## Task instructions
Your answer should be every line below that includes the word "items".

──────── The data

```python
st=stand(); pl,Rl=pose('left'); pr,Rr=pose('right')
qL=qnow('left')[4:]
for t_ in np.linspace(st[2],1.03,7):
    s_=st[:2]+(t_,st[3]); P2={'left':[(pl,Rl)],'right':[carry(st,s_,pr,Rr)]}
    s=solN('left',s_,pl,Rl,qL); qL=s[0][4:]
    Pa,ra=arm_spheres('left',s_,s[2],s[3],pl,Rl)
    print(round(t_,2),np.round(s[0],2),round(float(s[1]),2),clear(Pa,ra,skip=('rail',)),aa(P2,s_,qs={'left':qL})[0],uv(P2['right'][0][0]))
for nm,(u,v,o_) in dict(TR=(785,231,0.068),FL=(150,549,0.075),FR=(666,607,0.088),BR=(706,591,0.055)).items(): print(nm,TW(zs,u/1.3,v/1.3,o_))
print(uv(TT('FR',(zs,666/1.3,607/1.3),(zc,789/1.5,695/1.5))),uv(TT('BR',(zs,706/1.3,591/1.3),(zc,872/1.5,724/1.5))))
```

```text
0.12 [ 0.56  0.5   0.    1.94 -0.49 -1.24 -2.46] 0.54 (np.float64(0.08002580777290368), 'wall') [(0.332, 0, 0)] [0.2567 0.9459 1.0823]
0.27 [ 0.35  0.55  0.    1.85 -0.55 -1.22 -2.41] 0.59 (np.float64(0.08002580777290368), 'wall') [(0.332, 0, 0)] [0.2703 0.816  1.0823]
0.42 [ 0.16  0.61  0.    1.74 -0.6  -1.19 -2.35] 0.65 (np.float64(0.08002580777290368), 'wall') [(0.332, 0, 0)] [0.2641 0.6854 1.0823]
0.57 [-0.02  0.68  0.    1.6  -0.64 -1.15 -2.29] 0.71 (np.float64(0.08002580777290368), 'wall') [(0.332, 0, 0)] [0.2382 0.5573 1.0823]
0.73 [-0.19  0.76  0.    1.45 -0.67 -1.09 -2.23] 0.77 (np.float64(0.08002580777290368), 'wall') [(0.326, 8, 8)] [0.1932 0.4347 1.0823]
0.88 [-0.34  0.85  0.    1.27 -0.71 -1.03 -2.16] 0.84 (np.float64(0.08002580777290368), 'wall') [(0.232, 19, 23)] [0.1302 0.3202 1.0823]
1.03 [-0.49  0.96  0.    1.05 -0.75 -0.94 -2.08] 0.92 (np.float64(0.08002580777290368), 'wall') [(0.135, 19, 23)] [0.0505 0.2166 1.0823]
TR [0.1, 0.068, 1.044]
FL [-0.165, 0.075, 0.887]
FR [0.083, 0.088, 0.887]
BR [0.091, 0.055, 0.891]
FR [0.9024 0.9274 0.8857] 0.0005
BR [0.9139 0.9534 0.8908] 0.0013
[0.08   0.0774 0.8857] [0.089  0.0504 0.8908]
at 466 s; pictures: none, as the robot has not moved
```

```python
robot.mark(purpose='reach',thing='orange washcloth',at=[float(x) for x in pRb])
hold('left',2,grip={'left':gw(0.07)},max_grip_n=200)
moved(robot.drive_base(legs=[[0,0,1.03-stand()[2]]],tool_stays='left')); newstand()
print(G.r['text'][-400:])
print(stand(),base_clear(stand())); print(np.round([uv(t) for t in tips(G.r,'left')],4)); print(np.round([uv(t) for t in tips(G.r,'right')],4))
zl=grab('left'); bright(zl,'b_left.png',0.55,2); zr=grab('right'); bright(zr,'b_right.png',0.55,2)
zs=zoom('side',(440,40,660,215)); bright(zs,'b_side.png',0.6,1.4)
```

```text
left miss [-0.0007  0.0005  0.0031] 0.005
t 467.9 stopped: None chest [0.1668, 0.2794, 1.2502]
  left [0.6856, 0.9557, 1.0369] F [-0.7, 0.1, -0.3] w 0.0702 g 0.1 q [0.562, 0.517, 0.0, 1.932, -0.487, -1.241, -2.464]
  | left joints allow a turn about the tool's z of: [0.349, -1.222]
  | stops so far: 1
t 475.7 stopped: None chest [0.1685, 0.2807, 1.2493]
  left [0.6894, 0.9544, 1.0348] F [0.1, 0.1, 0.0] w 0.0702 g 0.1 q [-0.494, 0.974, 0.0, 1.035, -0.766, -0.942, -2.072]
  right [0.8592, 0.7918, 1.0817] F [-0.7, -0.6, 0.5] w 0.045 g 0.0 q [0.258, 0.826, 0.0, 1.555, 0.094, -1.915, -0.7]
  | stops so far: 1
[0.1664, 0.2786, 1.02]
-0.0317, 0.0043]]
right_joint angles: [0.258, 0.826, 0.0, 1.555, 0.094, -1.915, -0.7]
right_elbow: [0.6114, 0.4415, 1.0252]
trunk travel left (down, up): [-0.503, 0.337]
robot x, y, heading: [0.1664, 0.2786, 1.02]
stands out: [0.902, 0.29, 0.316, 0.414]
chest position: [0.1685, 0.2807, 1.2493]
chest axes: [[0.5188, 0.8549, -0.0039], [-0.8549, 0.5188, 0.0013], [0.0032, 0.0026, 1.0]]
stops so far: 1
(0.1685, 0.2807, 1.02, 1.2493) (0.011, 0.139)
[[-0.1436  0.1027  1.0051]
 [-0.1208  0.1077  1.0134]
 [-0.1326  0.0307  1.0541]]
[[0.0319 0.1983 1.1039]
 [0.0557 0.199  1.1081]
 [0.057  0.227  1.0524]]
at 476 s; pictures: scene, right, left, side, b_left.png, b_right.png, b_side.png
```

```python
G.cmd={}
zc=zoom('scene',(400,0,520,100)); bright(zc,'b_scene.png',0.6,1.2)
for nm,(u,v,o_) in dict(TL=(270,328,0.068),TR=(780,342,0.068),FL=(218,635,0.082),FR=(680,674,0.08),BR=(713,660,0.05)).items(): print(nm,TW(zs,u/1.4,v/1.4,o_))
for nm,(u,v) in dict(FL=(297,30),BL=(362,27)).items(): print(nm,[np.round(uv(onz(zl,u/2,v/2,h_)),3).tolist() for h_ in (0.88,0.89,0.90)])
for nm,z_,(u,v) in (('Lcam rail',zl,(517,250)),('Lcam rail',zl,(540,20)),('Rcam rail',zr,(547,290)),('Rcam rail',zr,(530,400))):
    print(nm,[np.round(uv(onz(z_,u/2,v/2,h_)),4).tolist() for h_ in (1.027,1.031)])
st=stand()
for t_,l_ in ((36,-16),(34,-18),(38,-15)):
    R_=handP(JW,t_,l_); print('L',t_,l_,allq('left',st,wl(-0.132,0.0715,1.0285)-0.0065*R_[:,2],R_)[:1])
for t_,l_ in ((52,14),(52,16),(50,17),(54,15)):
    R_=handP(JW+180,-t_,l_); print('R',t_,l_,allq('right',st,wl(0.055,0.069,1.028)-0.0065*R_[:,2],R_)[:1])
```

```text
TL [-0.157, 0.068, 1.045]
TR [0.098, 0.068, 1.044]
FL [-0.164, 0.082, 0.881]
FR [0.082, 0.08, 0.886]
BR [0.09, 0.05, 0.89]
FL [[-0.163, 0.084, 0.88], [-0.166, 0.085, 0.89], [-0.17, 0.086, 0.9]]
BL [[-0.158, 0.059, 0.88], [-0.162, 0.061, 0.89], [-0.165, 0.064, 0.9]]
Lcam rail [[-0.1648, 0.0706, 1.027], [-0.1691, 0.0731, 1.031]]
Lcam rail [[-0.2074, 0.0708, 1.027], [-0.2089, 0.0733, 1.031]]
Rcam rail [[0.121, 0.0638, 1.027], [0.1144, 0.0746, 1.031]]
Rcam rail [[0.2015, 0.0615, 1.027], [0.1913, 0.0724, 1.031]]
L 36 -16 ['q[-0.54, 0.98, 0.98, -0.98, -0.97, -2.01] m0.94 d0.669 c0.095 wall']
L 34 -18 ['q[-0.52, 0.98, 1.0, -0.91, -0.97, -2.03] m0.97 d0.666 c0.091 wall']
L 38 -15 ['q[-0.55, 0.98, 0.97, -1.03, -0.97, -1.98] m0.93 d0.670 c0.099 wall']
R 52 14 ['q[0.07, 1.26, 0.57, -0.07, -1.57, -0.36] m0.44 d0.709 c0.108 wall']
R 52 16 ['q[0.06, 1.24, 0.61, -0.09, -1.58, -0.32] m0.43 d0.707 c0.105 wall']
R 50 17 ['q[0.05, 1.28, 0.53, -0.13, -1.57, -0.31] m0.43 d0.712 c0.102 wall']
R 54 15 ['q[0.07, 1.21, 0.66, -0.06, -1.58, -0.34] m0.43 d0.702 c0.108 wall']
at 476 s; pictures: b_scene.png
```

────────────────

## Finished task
for nm,(u,v,o_) in dict(TR=(785,231,0.068),FL=(150,549,0.075),FR=(666,607,0.088),BR=(706,591,0.055)).items(): print(nm,TW(zs,u/1.3,v/1.3,o_))
for nm,(u,v,o_) in dict(TL=(270,328,0.068),TR=(780,342,0.068),FL=(218,635,0.082),FR=(680,674,0.08),BR=(713,660,0.05)).items(): print(nm,TW(zs,u/1.4,v/1.4,o_))
for nm,(u,v) in dict(FL=(297,30),BL=(362,27)).items(): print(nm,[np.round(uv(onz(zl,u/2,v/2,h_)),3).tolist() for h_ in (0.88,0.89,0.90)])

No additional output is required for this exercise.